After the superintendent emphasized the board had not made any money or saved money but had lost money instead from the LORP program, Potts said, “That means that somebody is saying that the budget was not squared off for the last four or five years since 2008. That’s what it’s implying whether you say it or not.”
The superintendent replied to Potts’ remarks, “I can only help be a part of a solution, and I tried to give you the information that I have to move forward. I can’t keep looking back. It’s my job to move forward and to look forward for the education of the students.”
“I understand that,” Potts said. “That’s why I’m looking forward too, but in order to move forward, you have to learn from your past…in order to do that we have to make sure we have accurate information to move forward.”
The ED-8 school board member suggested the school board bring in someone to take a look at the budget to assure it was balanced.
“There will be an audit in September of last year’s budget,” replied Herndon.
Changing the subject, Herndon focused on the issue she said was of pressing importance Thursday evening.

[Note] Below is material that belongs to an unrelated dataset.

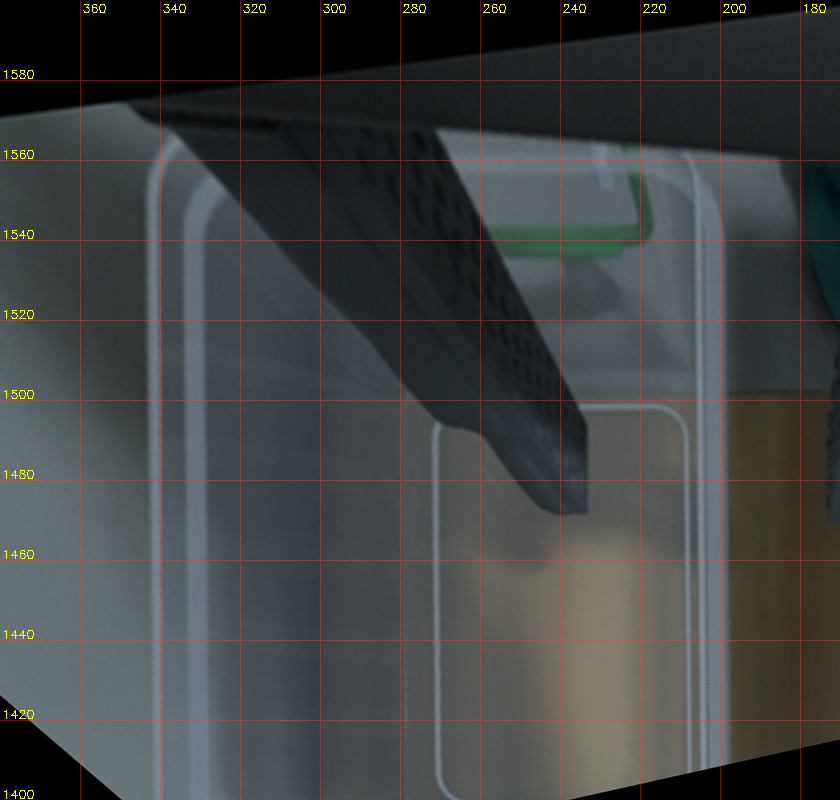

“We have a big decision to make. Can we pay for this insurance at 100 percent for our employees, do we have to pass it on to the employees or do we split it. That’s the bottom line,” she said.
ED-4 trustee Cheryl Terry suggested to all board members they bring any budget documents given to them in March, adding no one is accusing anyone of anything and if there was a problem, “perhaps it was an oversight.”
“As board members we can only go by the information that is presented to us. We have to put trust in the people who bring the information to us. We have no access, no more access than you all do to the information about our school system,” ED-3 trustee Kimberly Farson told the approximately 30 persons attending Thursday evening’s hour-long meeting.
“There have been questions that have been asked for years by board members that didn’t get answers…we adopted a budget in March that we were told was balanced. We have to go by the figures we’re presented,” added Farson. “I feel like this board…has been left in the dark for many years.”
ED-7 trustee R. K. “Dick” Stoneman said he gave an honest opinion to his constituents “at that time” of the LORP program and apologized to those he had previously told the program was solid.
He told those attending the meeting he had only acted on the information given to him.
“It was totally disregarded. Why weren’t these bills paid?” asked ED-6 trustee Fay Satterfield reminding members that no end of the year meeting was ever held to close out bills in June despite board members’ requests.
Smith thanked Director of Finance Jay Camp and Superintendent Herndon for their presentation.
“I’ve asked lots and lots of questions since January of Mr. Stapleton and Mr. Covington and other people who are involved in our district, and I didn’t feel that I was getting all the answers that I was seeking,” said Smith. “But for the first time, I’m seeing figures that make sense. Unfortunately they make sense in the wrong direction.
Email requested by The Gazette-Virginian through a Freedom of Information Act reveals Smith did request LORP information on Jan. 16 from former Chief Financial Officer Bill Covington, and on Jan. 17 he provided the information she requested.
“I hope this helps. Contact me again if you have further questions,” Covington’s email to Smith concludes.
“If we had known what we knew in July, if we knew that before you guys retired, it would have never happened,” she said to those in the audience, many of whom retired at the end of June with promises of LORP benefits, only to be denied those benefits less than one month later.